A sra. é autora de um recurso ao arquivamento do processo contra o senador Romero Jucá no Conselho de Ética por ter sido pego em conversas gravadas afirmando que era preciso um pacto para “estancar a sangria” a Lava Jato. O recurso foi negado pelo presidente do conselho, que é do mesmo partido de Jucá, o PMDB. O que significa para o Senado, num momento como este, com o aparecimento de áudios com Jucá articulando o golpe, não cassar o mandato de Jucá por quebra de decoro?
É estarrecedor que ninguém se pronuncie. O procurador-geral da República pediu a prisão [de Jucá], e o Supremo Tribunal Federal poderia responder dizendo pelo menos que não há motivo para a prisão. Tinha que ter uma manifestação, porque ele envolveu o Supremo como um todo, fez uma exceção, que foi o ministro Teori Zavascki.
E não teve resposta, a sociedade também não se preocupou. Eu vi a reação com Delcídio do Amaral. E o áudio do Delcídio é café pequeno comparado com o áudio do Jucá. Fiz um pronunciamento nesse sentido, estranhando o silêncio.
Por isso, falamos em dois pesos e duas medidas. Não é nada pessoal, apenas acho que tem que ter o mesmo tratamento para a gente poder dizer que há justiça pelo menos nesta Casa.
A sra. também integra a Comissão Permanente Mista de Combate à Violência contra a Mulher e a cada dia que passa se conhece um caso novo de violência contra as mulheres. Há também uma violência que não envolve agressões físicas. Uma violência alimenta a outra?

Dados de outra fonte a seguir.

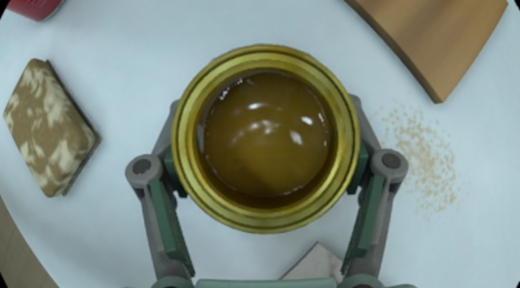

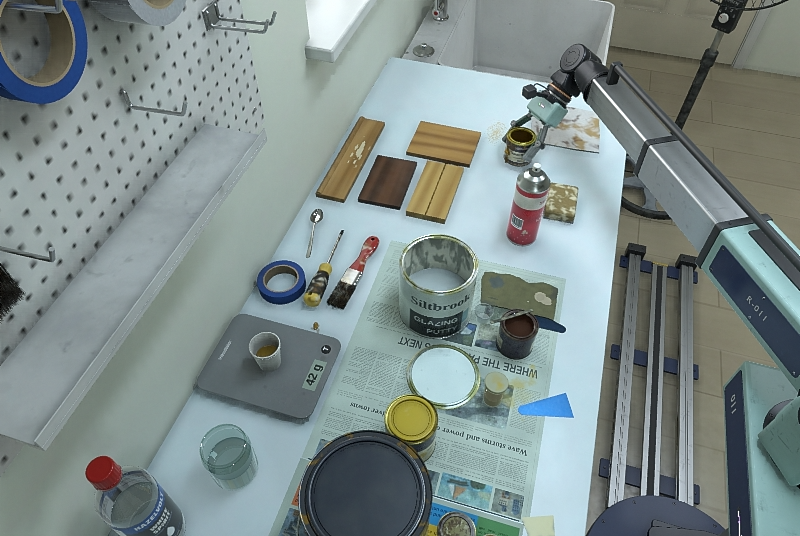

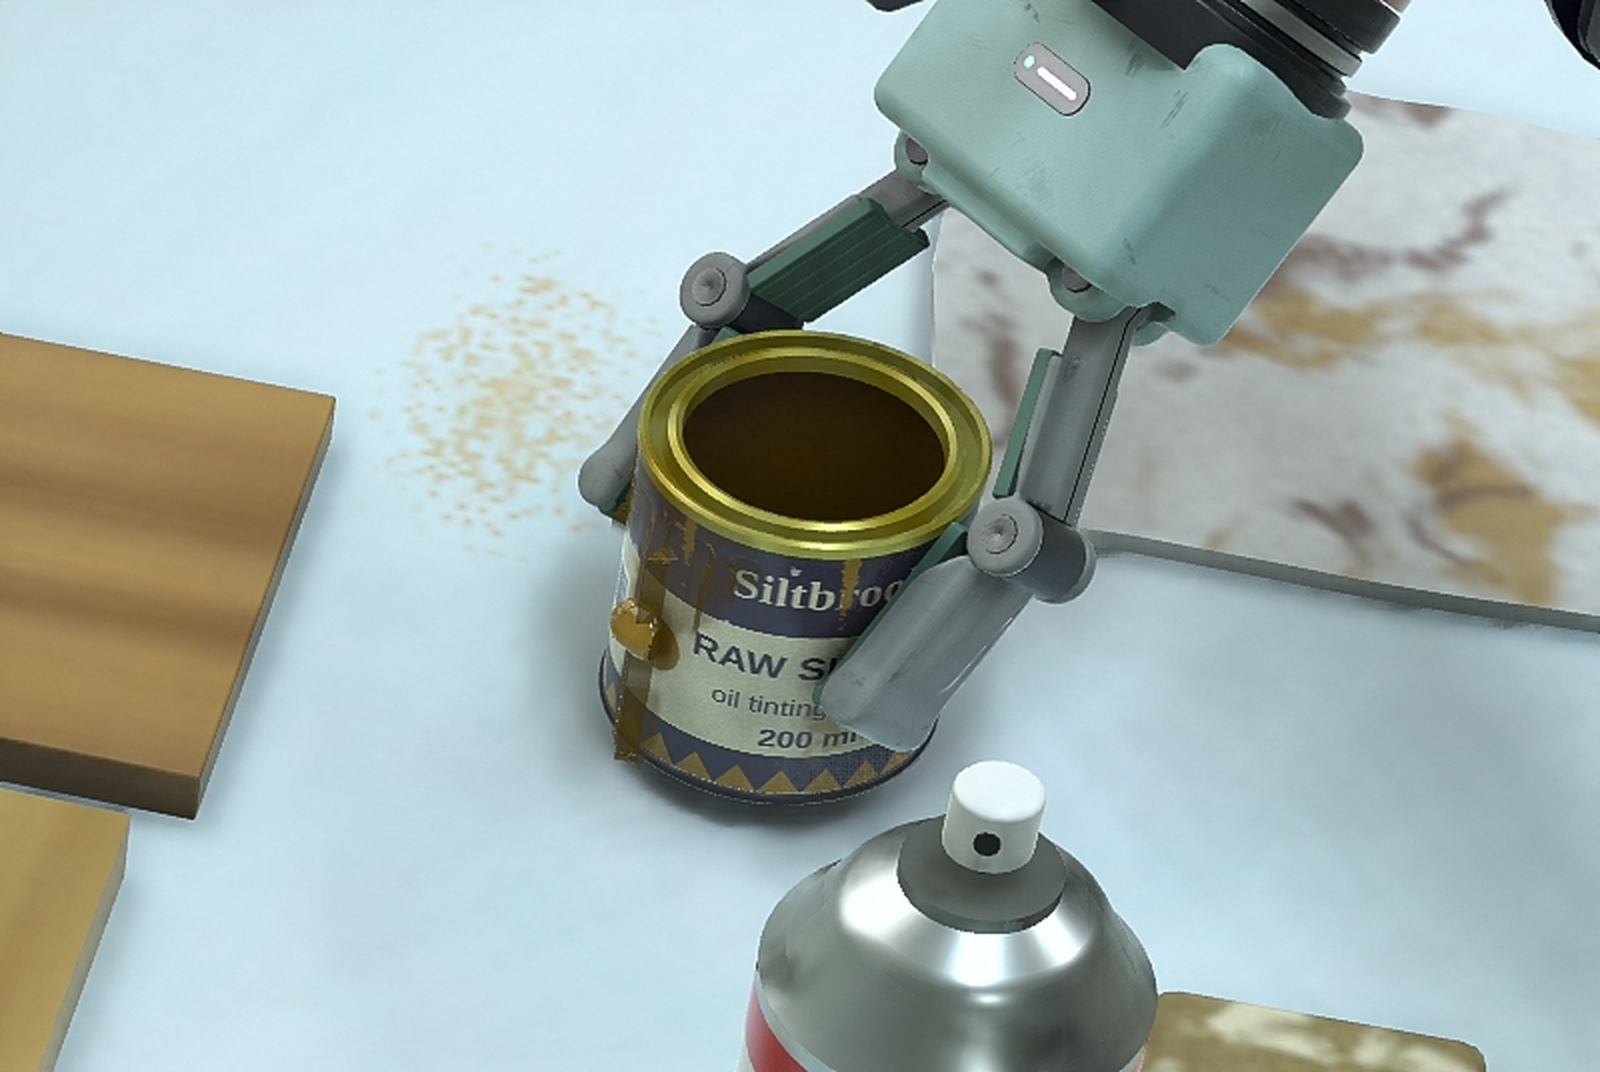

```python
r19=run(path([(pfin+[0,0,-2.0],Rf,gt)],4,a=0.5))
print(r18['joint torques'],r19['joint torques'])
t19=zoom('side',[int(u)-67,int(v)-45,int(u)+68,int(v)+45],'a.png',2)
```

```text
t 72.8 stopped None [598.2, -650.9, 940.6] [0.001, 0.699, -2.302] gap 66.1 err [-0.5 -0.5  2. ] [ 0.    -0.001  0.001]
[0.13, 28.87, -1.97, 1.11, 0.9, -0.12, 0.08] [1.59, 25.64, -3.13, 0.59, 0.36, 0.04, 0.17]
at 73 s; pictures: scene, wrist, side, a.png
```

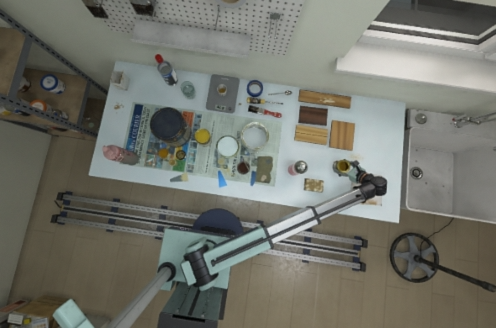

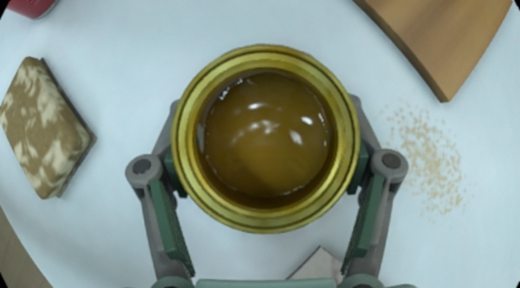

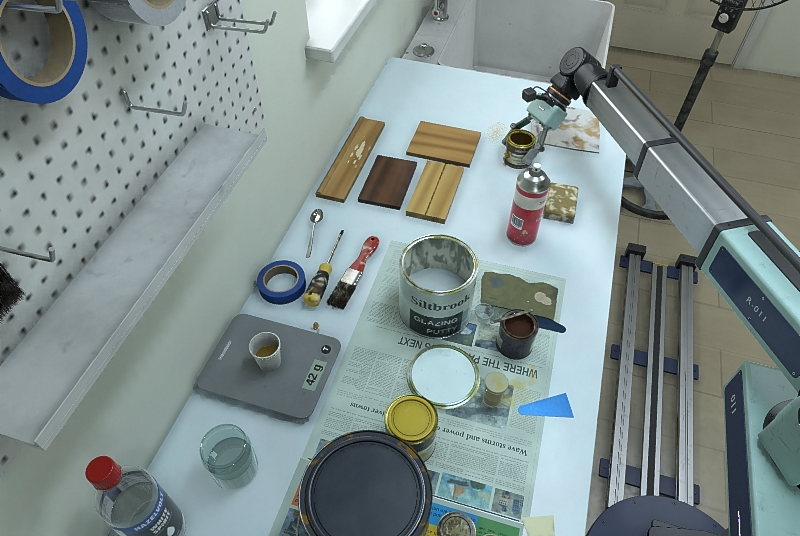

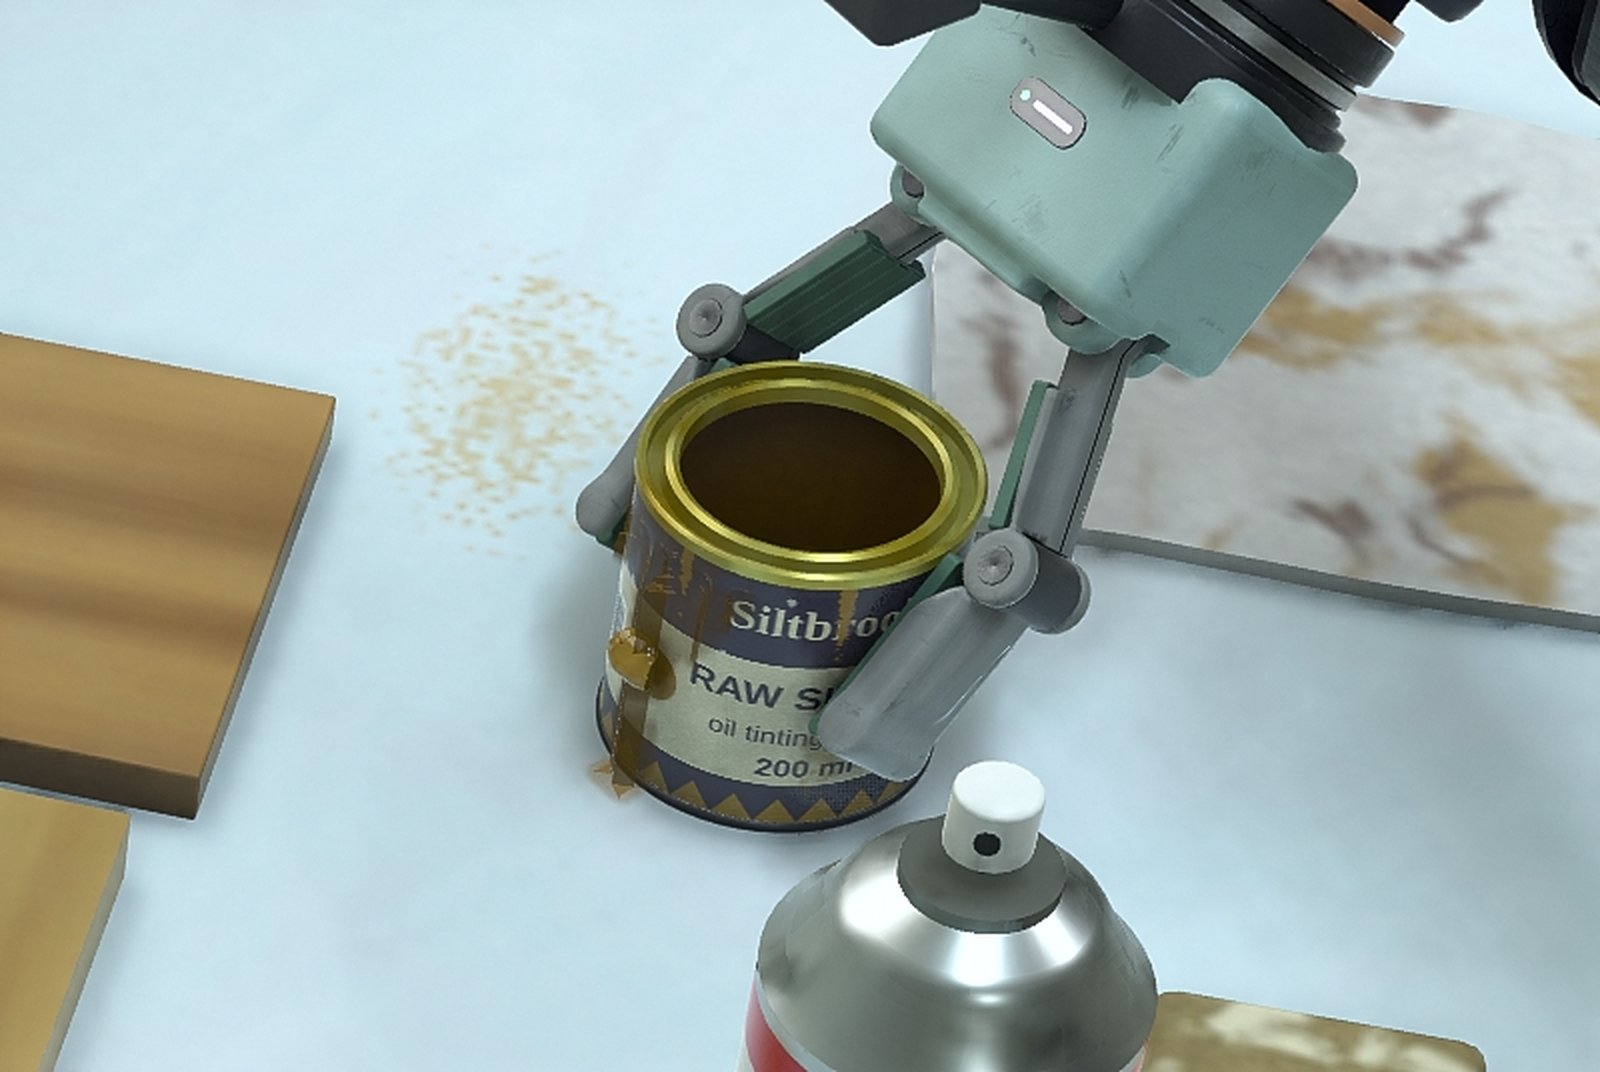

Estou preocupada com o Brasil porque está se instalando um sentimento muito ruim, que é o ódio. Fui relatora da avaliação da política pública de combate à violência contra a mulher. Produzi um relatório grande, publicado pela Comissão de Direitos Humanos do Senado, e a gente tem a impressão de que não avançamos nada.
Tudo o que está acontecendo faz a gente pensar que estava encoberta a violência, agora as mulheres estão denunciando. Está aí o exemplo recente da Luiza Brunet, que criou coragem para denunciar que era espancada. É uma questão muito séria.

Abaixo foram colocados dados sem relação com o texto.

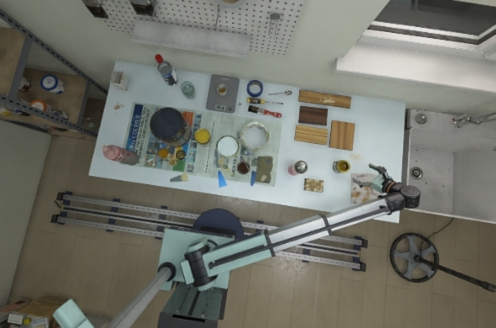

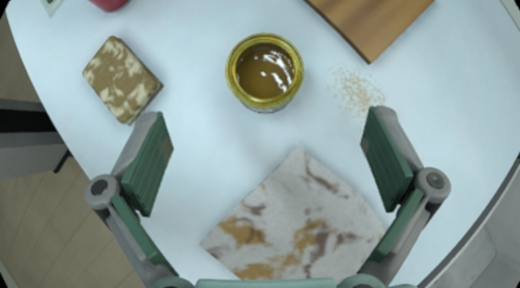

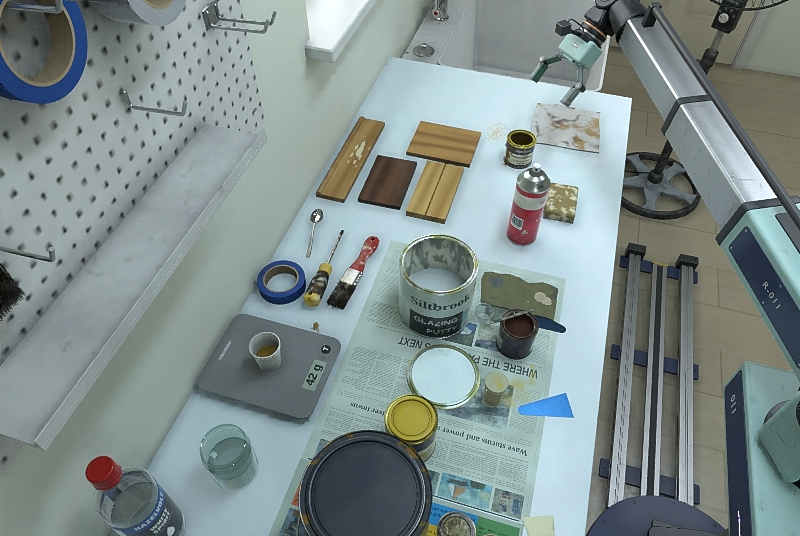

Avançamos nas políticas de combate à violência contra a mulher? Avançamos. Principalmente no governo Lula, os instrumentos foram criados, os espaços foram criados. Agora, com muita pressão, mantiveram algumas secretarias, mas as mantiveram isoladas, sem conexão uma com a outra.
Políticas públicas ajudam, leis ajudam, como a que propus dos Centros de Reeducação do Agressor, que é uma novidade na Lei Maria da Penha. E há experiências vitoriosas de pessoas que há cinco anos não reincidiram, reconstruíram relações. Isso é bom, mas demora e a geração vai crescendo.

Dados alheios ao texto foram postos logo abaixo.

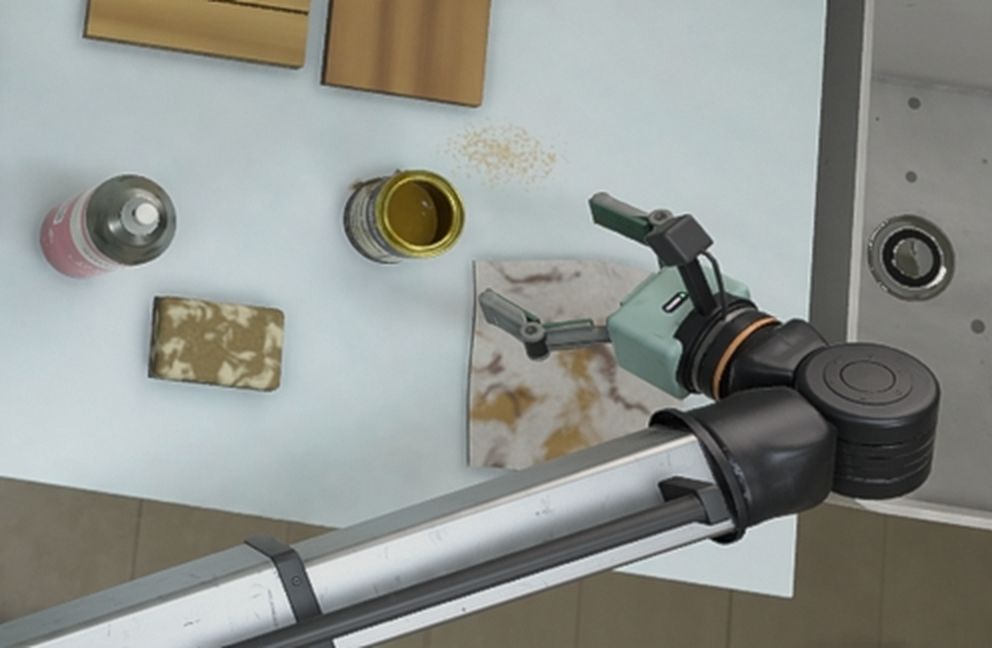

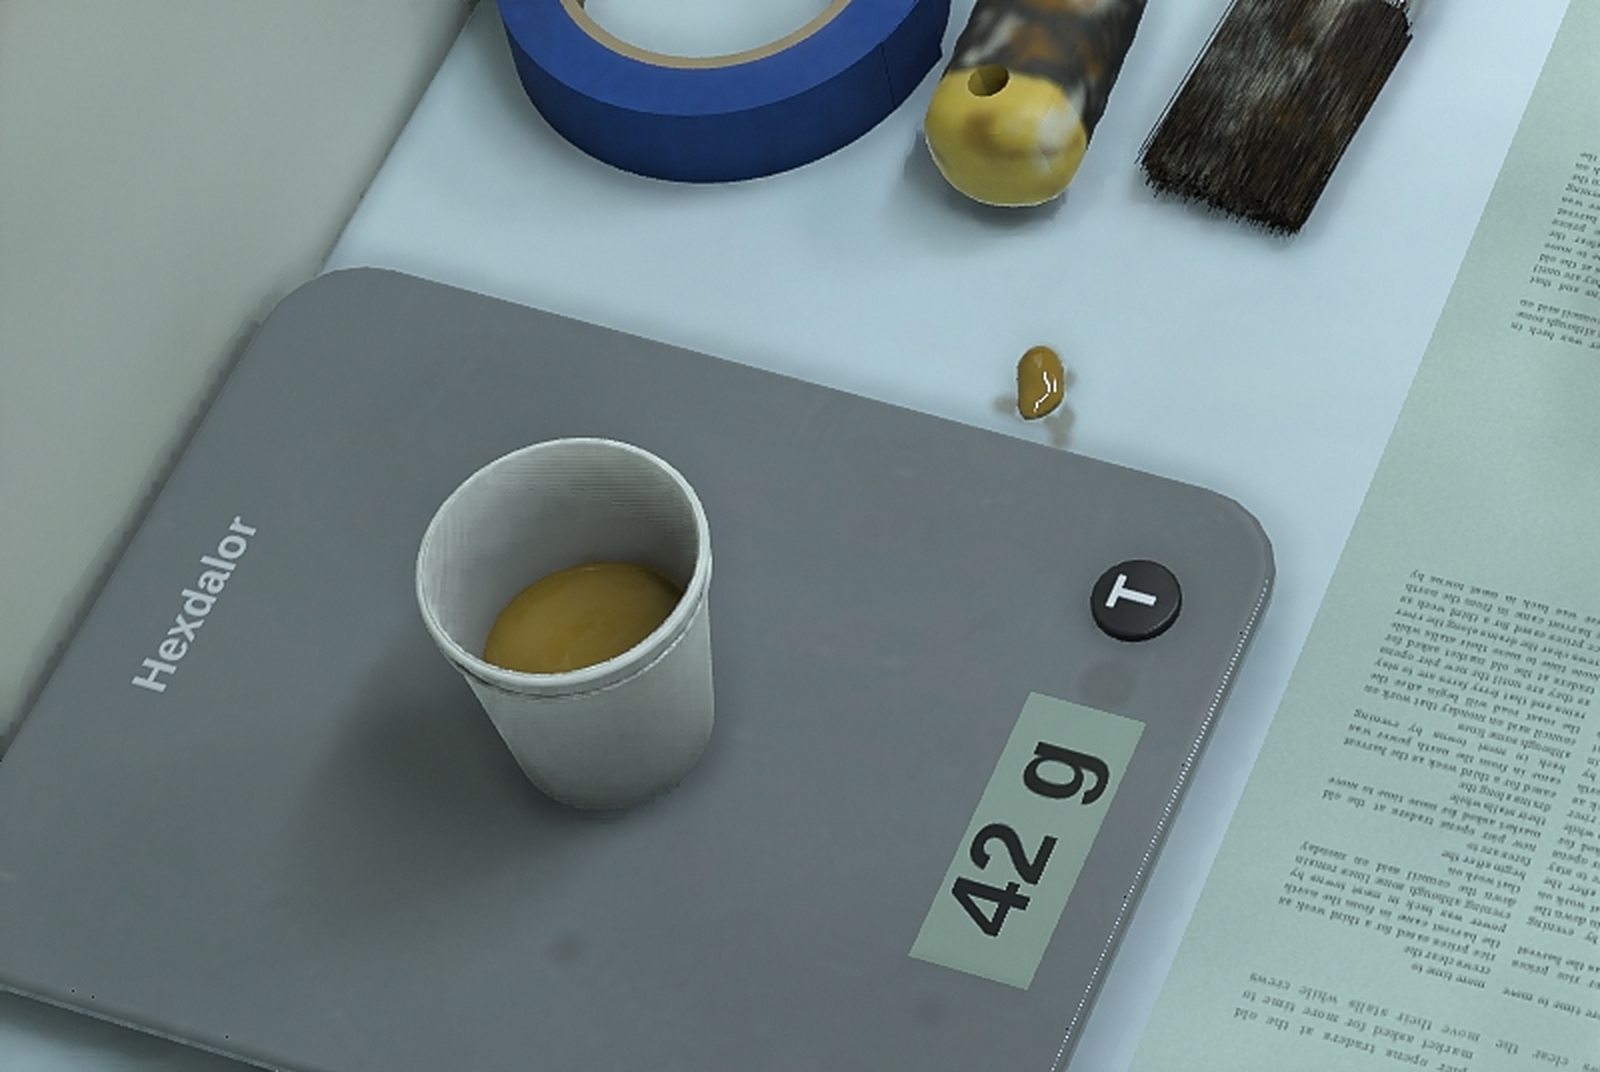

O caminho é a educação, não tem jeito. É educar menino e menina como iguais. Isso se discute é na escola, porque é a criança que aprende. O adulto você tenta concertar, o próprio adulto se policia, mas o adulto se espanta de dizer coisas preconceituosas, porque está na cabeça, é cultura, difícil de desconstruir. Criança não, se não constrói essa cultura, vai crescer considerando homem e mulher iguais.
A sra. pode detalhar como funciona o projeto de reeducação do agressor?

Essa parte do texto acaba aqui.